Miller performed with many other blues artists such as Monster Mike Welch and Mike Ledbetter and participated in the tribute and fundraiser to Ledbetter after his death. The Brandon Miller Band between 2017 and 2019 opened for the blues musician Walter Trout at both Knuckleheads, where Eric Gales was also on the bill, and in Omaha, Nebraska, among other venues.

Virtue And Vice, since its release in 2020, has been reviewed by both in Blues Blast Magazine and Blues Rock Review, where the release was considered for an award as a top blues album of 2020.

As tour dates in support of Virtue and Vice began, including a performance at The Bitter End in New York City, Miller was featured in the Lake Champlain Weekly, "All About The Guitar".

Brandon Miller received the Readers Choice Award by Kansas City Magazine for best musician of 2022.

In 2023, he continued touring in the United States and Europe with the Danielle Nicole Band and the Brandon Miller Band, along with releasing a live compilation of his tunes, Bad Situation - Live in Kansas City.

On Danielle Nicole's 2024 release on Forty Below Records, The Love You Bleed, Miller was featured as a co-writer on multiple tracks and musician on all the tracks.

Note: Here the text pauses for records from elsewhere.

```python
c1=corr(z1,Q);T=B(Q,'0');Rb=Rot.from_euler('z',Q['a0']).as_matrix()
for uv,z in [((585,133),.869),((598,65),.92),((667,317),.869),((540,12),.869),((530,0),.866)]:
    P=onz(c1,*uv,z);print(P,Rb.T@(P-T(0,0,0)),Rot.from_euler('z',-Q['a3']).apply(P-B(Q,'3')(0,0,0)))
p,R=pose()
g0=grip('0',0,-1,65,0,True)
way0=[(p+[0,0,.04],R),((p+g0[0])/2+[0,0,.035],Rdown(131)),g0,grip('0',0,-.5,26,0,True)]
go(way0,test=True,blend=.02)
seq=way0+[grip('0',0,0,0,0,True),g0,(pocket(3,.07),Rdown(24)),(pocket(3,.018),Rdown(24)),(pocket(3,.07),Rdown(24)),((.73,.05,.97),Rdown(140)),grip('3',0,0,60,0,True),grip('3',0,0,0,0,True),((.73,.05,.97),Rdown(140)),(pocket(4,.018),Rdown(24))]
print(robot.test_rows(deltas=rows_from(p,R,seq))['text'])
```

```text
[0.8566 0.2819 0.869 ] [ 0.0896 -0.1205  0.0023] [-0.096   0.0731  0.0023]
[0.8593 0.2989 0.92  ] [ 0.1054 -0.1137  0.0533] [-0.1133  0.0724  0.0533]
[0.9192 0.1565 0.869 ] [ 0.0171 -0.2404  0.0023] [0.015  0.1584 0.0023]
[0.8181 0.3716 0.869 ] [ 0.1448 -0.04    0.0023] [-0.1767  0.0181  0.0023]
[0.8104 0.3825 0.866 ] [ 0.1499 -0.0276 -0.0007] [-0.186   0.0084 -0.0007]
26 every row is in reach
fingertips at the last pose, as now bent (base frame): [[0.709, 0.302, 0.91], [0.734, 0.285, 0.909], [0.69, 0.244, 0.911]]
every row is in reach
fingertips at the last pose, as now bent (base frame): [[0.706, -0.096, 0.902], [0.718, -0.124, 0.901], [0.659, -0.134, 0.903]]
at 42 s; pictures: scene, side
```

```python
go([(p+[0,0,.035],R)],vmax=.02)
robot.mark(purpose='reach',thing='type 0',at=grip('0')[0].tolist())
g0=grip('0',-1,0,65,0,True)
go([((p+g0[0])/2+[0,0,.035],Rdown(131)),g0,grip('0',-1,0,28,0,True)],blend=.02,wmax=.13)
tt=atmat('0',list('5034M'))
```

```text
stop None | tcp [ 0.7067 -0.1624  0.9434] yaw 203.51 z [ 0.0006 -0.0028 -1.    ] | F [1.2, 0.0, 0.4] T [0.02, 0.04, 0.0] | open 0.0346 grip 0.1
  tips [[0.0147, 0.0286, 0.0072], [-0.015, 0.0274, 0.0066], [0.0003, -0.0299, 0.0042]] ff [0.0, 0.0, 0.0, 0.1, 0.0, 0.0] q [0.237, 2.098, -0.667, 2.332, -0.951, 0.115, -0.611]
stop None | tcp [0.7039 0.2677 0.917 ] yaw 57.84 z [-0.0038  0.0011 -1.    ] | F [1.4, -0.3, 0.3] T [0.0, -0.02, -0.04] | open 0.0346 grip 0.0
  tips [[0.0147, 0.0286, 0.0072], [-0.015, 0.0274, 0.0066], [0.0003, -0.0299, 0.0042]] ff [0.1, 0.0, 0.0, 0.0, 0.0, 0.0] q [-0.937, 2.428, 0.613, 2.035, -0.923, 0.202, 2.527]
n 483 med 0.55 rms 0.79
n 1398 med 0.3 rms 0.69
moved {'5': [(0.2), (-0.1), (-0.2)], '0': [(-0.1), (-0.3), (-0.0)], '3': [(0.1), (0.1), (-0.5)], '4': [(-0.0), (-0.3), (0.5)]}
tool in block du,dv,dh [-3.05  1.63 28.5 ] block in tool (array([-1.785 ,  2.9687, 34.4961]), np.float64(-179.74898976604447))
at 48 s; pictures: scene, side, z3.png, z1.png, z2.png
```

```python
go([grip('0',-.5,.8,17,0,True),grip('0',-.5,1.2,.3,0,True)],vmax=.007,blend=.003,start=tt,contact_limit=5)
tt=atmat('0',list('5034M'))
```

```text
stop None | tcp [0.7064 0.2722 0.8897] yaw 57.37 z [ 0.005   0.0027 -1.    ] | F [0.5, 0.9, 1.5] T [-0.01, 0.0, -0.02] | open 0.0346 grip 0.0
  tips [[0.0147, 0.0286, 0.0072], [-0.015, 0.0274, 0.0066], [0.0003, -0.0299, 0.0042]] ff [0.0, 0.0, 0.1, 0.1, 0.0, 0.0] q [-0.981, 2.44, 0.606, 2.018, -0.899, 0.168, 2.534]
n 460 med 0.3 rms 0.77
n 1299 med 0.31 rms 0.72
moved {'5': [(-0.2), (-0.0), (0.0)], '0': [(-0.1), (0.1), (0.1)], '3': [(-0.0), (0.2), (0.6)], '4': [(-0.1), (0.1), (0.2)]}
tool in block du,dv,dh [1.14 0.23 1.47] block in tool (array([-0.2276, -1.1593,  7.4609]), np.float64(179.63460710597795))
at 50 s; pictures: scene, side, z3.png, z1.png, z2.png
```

The Brandon Miller Band featured Brandon Miller - guitar/vocals, Dylan Reiter - bass/backing vocals; and Pat Adams - drums; with special guest Tyson Leslie - keys, rhythm guitar/backing vocals, at Knuckleheads, performing a 50th anniversary tribute of the Peter Frampton Release "Frampton Comes Alive!" on August 14, 2026. The night also included a 50th commemoration of Bob Seger's "Live Bullet" album featuring Curt Coolidge and his band.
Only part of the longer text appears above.